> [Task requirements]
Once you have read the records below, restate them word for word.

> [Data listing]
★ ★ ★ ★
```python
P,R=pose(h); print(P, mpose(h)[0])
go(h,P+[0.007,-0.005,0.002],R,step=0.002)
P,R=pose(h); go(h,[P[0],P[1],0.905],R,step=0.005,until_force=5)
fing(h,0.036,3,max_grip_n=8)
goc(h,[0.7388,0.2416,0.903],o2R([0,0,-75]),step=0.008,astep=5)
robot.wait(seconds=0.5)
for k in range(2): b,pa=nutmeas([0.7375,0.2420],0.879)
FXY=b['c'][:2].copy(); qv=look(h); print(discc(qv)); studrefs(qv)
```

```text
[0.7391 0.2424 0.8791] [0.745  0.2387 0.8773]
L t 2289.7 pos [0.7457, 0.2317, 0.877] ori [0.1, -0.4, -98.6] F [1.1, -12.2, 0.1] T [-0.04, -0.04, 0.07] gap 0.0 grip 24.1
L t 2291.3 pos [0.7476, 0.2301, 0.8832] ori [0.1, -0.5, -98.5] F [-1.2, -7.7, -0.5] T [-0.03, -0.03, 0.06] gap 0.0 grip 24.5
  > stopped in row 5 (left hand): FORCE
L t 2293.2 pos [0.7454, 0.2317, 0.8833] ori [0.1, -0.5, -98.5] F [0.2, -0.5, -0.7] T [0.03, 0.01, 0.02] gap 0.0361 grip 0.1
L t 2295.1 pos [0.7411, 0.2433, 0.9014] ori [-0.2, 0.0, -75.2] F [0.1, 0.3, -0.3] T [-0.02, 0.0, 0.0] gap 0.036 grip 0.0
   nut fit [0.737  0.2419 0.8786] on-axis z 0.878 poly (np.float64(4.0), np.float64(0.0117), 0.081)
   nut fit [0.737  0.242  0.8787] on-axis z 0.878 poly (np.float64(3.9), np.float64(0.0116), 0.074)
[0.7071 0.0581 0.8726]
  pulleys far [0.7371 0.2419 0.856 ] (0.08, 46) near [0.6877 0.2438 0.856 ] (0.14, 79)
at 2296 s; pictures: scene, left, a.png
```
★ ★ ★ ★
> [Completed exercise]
```python
P,R=pose(h); print(P, mpose(h)[0])
go(h,P+[0.007,-0.005,0.002],R,step=0.002)
P,R=pose(h); go(h,[P[0],P[1],0.905],R,step=0.005,until_force=5)
fing(h,0.036,3,max_grip_n=8)
goc(h,[0.7388,0.2416,0.903],o2R([0,0,-75]),step=0.008,astep=5)
robot.wait(seconds=0.5)
for k in range(2): b,pa=nutmeas([0.7375,0.2420],0.879)
FXY=b['c'][:2].copy(); qv=look(h); print(discc(qv)); studrefs(qv)
```

```text
[0.7391 0.2424 0.8791] [0.745  0.2387 0.8773]
L t 2289.7 pos [0.7457, 0.2317, 0.877] ori [0.1, -0.4, -98.6] F [1.1, -12.2, 0.1] T [-0.04, -0.04, 0.07] gap 0.0 grip 24.1
L t 2291.3 pos [0.7476, 0.2301, 0.8832] ori [0.1, -0.5, -98.5] F [-1.2, -7.7, -0.5] T [-0.03, -0.03, 0.06] gap 0.0 grip 24.5
  > stopped in row 5 (left hand): FORCE
L t 2293.2 pos [0.7454, 0.2317, 0.8833] ori [0.1, -0.5, -98.5] F [0.2, -0.5, -0.7] T [0.03, 0.01, 0.02] gap 0.0361 grip 0.1
L t 2295.1 pos [0.7411, 0.2433, 0.9014] ori [-0.2, 0.0, -75.2] F [0.1, 0.3, -0.3] T [-0.02, 0.0, 0.0] gap 0.036 grip 0.0
   nut fit [0.737  0.2419 0.8786] on-axis z 0.878 poly (np.float64(4.0), np.float64(0.0117), 0.081)
   nut fit [0.737  0.242  0.8787] on-axis z 0.878 poly (np.float64(3.9), np.float64(0.0116), 0.074)
[0.7071 0.0581 0.8726]
  pulleys far [0.7371 0.2419 0.856 ] (0.08, 46) near [0.6877 0.2438 0.856 ] (0.14, 79)
at 2296 s; pictures: scene, left, a.png
```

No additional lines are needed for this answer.